FairScheduling Conventions in Hadoop
- by dan.mcclary
While scheduling and resource allocation control has been present in Hadoop since 0.20, a lot of people haven't 
discovered or utilized it in their initial investigations of the Hadoop ecosystem.  We could chalk this up to many things:
 
     
      Organizations are still determining what their dataflow and analysis workloads will comprise 
      Small deployments under tests aren't likely to show the signs 
of strains that would send someone looking for resource allocation 
options 
      The default scheduling options -- the FairScheduler and the 
CapacityScheduler -- are not placed in the most prominent position 
within the Hadoop documentation. 
     
      
   
   
    However, for production deployments, it's wise to start with at 
least the foundations of scheduling in place so that you can tune 
 the cluster as workloads emerge.  To do that, we have to ask ourselves 
something about what the off-the-rack scheduling options are.  We have 
some choices: 
     
      The FairScheduler, which will work to ensure resource allocations are enforced on a per-job basis. 
      The CapacityScheduler, which will ensure resource allocations are enforced on a per-queue basis. 
      Writing your own implementation of the abstract class 
org.apache.hadoop.mapred.job.TaskScheduler is an option, but usually 
overkill. 
     
      
   
  
If you're going to have several concurrent users and leverage the more 
interactive aspects of the Hadoop environment 
(e.g. Pig and Hive scripting), the FairScheduler is definitely the way 
to go.  
In particular, we can do user-specific pools so that default users get 
their fair share, and specific users are given the resources their 
workloads require.
 
   
    To enable fair scheduling, we're going to need to do a couple of things.  
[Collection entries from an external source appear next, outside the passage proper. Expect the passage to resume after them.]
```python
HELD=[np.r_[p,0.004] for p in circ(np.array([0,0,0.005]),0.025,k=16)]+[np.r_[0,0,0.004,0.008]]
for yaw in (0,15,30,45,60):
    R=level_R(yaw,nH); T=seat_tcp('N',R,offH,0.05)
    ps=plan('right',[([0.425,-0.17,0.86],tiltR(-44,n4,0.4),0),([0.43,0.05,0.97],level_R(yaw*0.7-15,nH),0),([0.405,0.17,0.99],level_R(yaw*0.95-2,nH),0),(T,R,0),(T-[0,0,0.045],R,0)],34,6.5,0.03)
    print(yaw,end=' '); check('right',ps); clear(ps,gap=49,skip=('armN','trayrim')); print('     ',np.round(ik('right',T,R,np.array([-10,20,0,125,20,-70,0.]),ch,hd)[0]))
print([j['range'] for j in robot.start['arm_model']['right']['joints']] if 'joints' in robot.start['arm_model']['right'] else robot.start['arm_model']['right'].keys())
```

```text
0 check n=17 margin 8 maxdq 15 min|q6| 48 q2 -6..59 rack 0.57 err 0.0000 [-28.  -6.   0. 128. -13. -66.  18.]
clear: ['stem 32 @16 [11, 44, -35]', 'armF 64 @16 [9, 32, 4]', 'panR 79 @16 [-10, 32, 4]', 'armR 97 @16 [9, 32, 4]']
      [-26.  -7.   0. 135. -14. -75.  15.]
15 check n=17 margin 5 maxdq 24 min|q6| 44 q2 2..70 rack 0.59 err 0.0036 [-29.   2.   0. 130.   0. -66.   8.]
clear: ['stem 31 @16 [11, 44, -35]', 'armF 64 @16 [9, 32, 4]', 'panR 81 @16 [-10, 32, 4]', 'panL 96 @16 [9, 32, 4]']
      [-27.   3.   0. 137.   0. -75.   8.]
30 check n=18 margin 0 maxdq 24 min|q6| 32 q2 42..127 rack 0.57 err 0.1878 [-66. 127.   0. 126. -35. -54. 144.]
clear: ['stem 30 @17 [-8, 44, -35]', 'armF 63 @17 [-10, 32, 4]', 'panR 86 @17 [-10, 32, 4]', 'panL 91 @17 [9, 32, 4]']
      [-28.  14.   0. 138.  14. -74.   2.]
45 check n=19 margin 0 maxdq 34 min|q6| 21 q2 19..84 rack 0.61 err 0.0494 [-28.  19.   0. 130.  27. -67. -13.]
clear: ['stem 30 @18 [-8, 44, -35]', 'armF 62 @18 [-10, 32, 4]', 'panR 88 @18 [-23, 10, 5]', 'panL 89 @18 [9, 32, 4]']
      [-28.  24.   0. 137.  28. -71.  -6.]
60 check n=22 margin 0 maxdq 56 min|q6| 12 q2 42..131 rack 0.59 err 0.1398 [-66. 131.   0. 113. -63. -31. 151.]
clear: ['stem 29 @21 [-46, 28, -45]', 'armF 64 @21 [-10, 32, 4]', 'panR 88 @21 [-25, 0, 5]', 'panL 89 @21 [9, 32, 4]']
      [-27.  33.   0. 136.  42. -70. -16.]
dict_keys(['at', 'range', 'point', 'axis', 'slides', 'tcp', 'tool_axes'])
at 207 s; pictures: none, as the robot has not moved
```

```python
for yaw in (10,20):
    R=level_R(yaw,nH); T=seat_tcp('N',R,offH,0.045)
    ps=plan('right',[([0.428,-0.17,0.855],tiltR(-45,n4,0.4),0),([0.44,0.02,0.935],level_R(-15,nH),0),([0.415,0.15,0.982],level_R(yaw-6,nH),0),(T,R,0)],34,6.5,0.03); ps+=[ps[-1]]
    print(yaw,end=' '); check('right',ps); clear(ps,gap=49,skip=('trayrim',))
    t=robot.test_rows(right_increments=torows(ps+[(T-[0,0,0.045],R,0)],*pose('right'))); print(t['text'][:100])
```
First, we need to tell the JobTracker that we want to use scheduling and where we're going to be defining our allocations. 
 We do this by adding the following to the 
 mapred-site.xml file in HADOOP_HOME/conf: 
      
        <property> 
        <name>mapred.jobtracker.taskScheduler</name> 
        <value>org.apache.hadoop.mapred.FairScheduler</value> 
        </property>  
        <property> 
        <name>mapred.fairscheduler.allocation.file</name> 
        <value>/path/to/allocations.xml</value> 
        </property>  
        <property> 
        <name>mapred.fairscheduler.poolnameproperty</name> 
        <value>pool.name</value> 
        </property>  
        <property> 
        <name>pool.name</name> 
        <value>${user.name}</name> 
        </property>   
     
      
  What we've done here is simply tell the JobTracker that we'd like to 
task scheduling to use the FairScheduler class rather than a single FIFO
 queue.
  Moreover, we're going to be defining our resource pools and 
allocations in a file called allocations.xml
  
  For reference, the allocation file is read every 15s or so, which 
allows for tuning allocations without having to take down the 
JobTracker.
   
     
     
      
  Our allocation file is now going to look a little like this
   
        
          
<?xml version="1.0"?> 
 
          
<allocations>
 
          
  <pool name="dan">
  
            
            
            
            
            
            
    <minMaps>5</minMaps> 
            
    <minReduces>5</minReduces>
     
            
    <maxMaps>25</maxMaps>
     
            
    <maxReduces>25</maxReduces>
     
            
    <minSharePreemptionTimeout>300</minSharePreemptionTimeout>
     
            
  </pool>
 
            
  <mapreduce.job.user.name="dan">
              
              
              
              
              
              
    <maxRunningJobs>6</maxRunningJobs>
     
              
  </user>
 
              
  <userMaxJobsDefault>3</userMaxJobsDefault>
   
              
  <fairSharePreemptionTimeout>600</fairSharePreemptionTimeout>
  
              
</allocations>
 
             
             
     
     
      
  In this case, I've explicitly set my username to have upper and lower 
bounds on the maps and reduces, and allotted myself double the number of
 running jobs.
    Now, if I run hive or pig jobs from either the console or via the 
Hue web interface, I'll be treated "fairly" by the JobTracker. 
    There's a lot more tweaking that can be done to the allocations 
file, so it's best to dig down into the
     description  
     and start trying out allocations that might fit your workload.